In her moving essay on Maya Lin’s Vietnam Veteran’s Memorial, revisiting the reflective qualities of its iconic black granite planes, art historian Anne Wagner writes, “It is this coming together of life and death in a single optical moment that may be what is most powerful about this memorial.”1 Walking away from STORIES I spilled out onto queer life again—the sounds and sights, beats and bodies, of queer nightlife beckoning me. Seeing drag queens just ahead of me and hearing RuPaul’s Drag Race booming from the bars and clubs got me thinking about that optical moment.
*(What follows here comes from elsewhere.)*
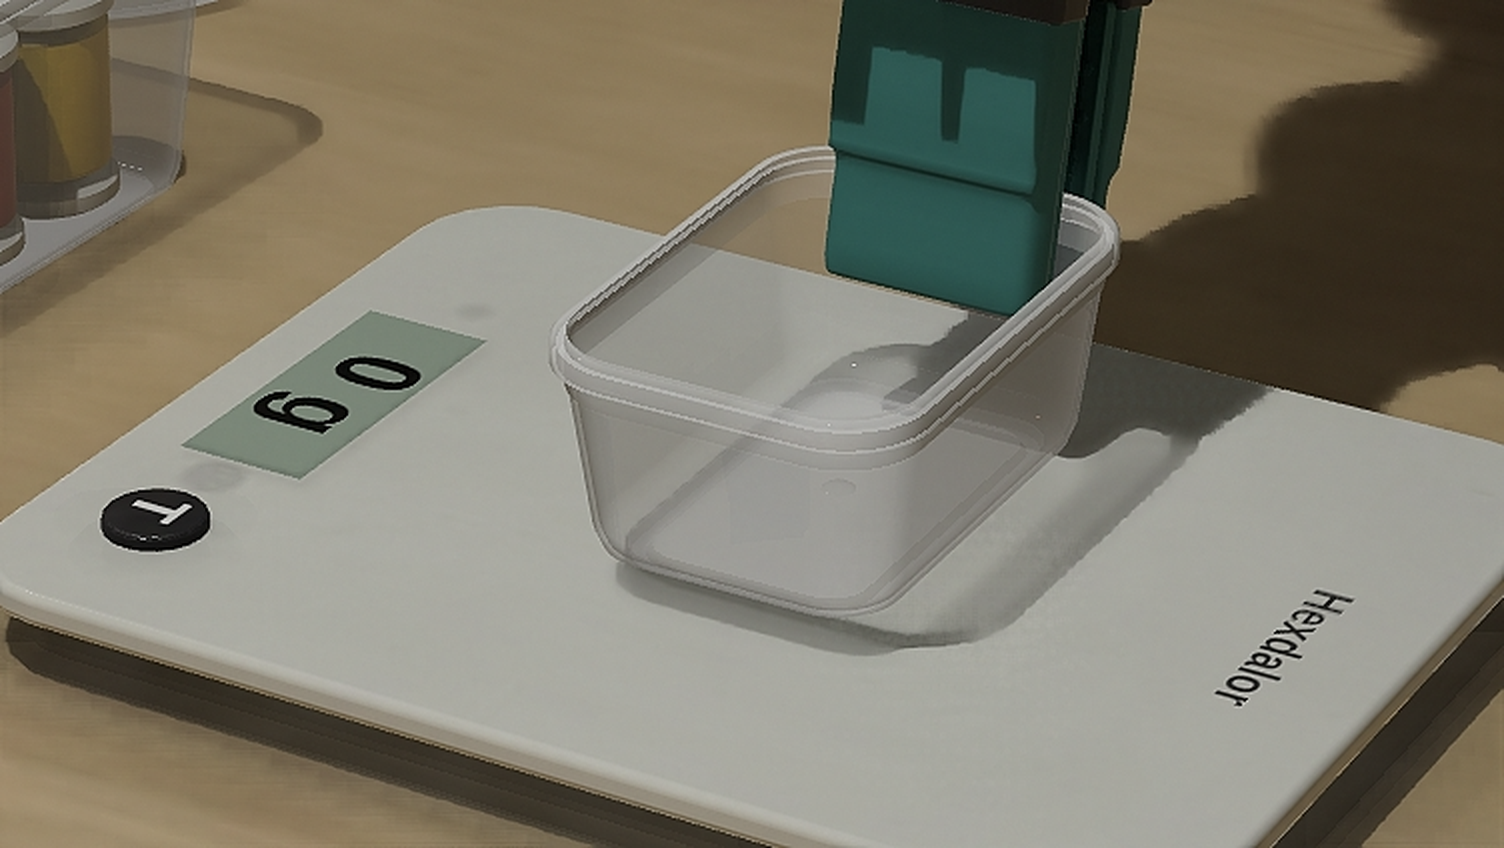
On Santa Monica Boulevard, I walked by a cluster of tables with informational materials and stickers around safer sex, getting tested for HIV, harm reduction, disposing of needles and mental health. Steps away from a row of ATMs, I asked someone if they were out here every Friday evening. They replied that they wished they could be, suggesting that even in West Hollywood local businesses aren’t especially keen to have messages about harm reduction killing the mood. Encountering these grassroots legacies of AIDS activisms and queer care work, it was hard not to see the cliché life goes on announcing itself on an invisible neon marquee. STORIES: The AIDS Monument gifts greater Los Angeles one way to acknowledge an impossible period of loss and a parallel history of coalition. Transformed visitors, our task is to continue communing and coalescing. What stories will we build and tell then?